Appreciate the comment Anon,

In the last 1.5 years I have lived in Brooklyn, Charlotte, and now Boston. All three cities had the same wide price disparity between renting and buying.

In Charlotte we rented a 2 BR condo for $1150 a month that was selling for $275,000. (The rental price implied a price of $200k.)

New York was the same. See my prior post.

http://marginalizingmorons.blogspot.com/2005/04/to-buy-or-to-rent-that-is-question.html

It may seem like it, but my analysis is not overly anecdotal since I have seen this pricing phenomena in multiple locales.

Apartment buildings trade on well defined metrics like a multiple of Rent Roll. In other words the market is not a complete hodge-podge of prices. Sure some properties will trade at a slightly higher or lower multiple of rent roll based on age of building, location, etc., but it would be like 22 times rent roll instead of 19 times it.

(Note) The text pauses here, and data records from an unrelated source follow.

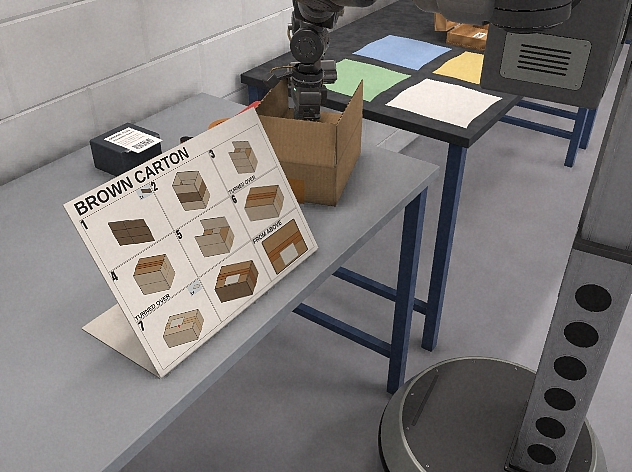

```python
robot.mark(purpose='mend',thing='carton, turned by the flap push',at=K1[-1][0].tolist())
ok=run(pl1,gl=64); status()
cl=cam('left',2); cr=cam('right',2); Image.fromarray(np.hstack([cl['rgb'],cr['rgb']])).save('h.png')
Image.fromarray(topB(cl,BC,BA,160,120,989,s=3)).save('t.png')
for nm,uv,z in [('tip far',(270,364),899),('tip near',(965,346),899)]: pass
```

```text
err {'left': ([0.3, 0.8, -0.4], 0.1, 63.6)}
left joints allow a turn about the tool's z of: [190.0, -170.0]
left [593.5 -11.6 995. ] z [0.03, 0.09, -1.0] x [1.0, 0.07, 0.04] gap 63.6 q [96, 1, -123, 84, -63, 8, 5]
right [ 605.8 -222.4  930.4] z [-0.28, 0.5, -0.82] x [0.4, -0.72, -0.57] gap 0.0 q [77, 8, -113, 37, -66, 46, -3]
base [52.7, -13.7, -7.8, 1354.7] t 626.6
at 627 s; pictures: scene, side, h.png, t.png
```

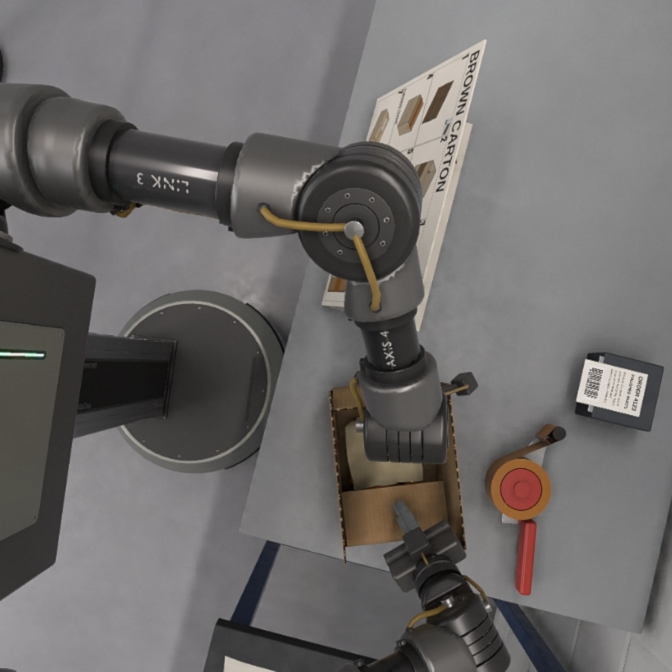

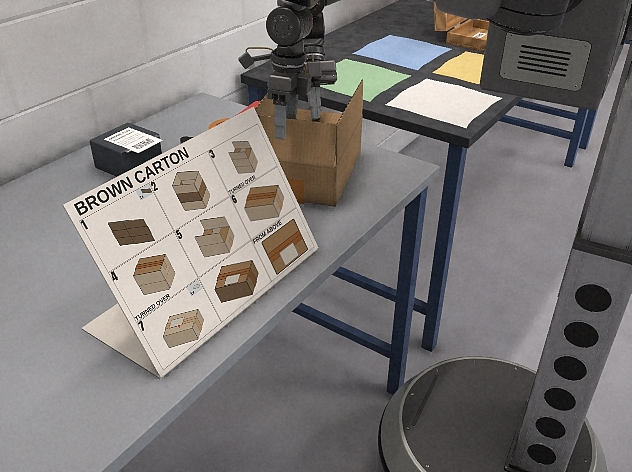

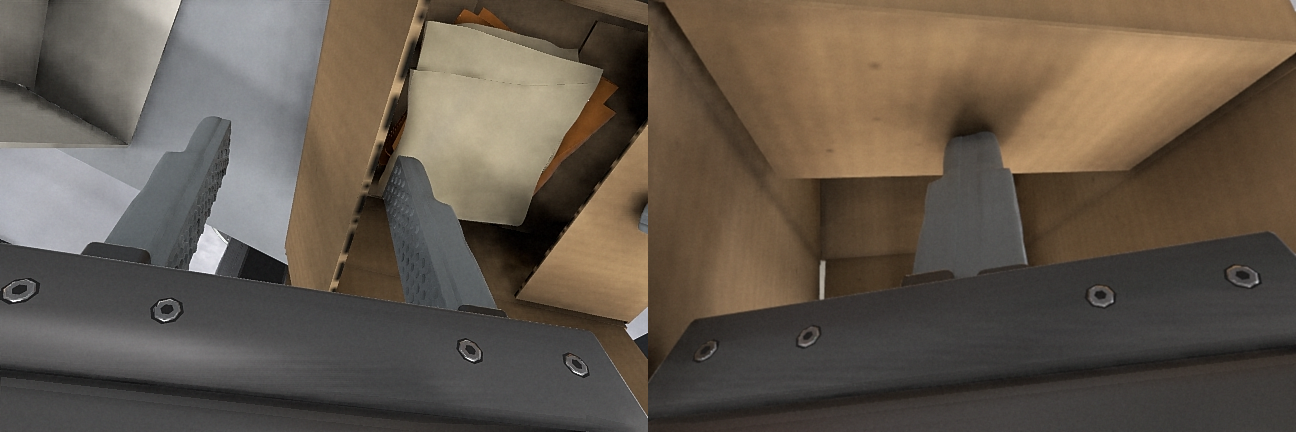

Call any decent broker, ask, and they will tell you where stuff is trading.

Once you move to areas that lack well developed rental markets (rural,etc) , obviously one's housing options decrease. In some tony towns, there may be no apartments and very few homes available to rent.

As for homes being a tangible investment, remember that most people borrow to buy a home. When you buy a stock, at a minimum you have half of the money down. But a home can be bought with no money down and very often is these days.

Since one borrows to buy a home, you NEED appreciation to justify that. Mere price stagnation, never mind depreciation, will be crippling enough for tons of people when it happens.

In the last real estate decline (1988-1992), many people ended up owing more money on the home than they were currently worth. More than a few decided to just walk away from their homes, default, and basically destroy their credit.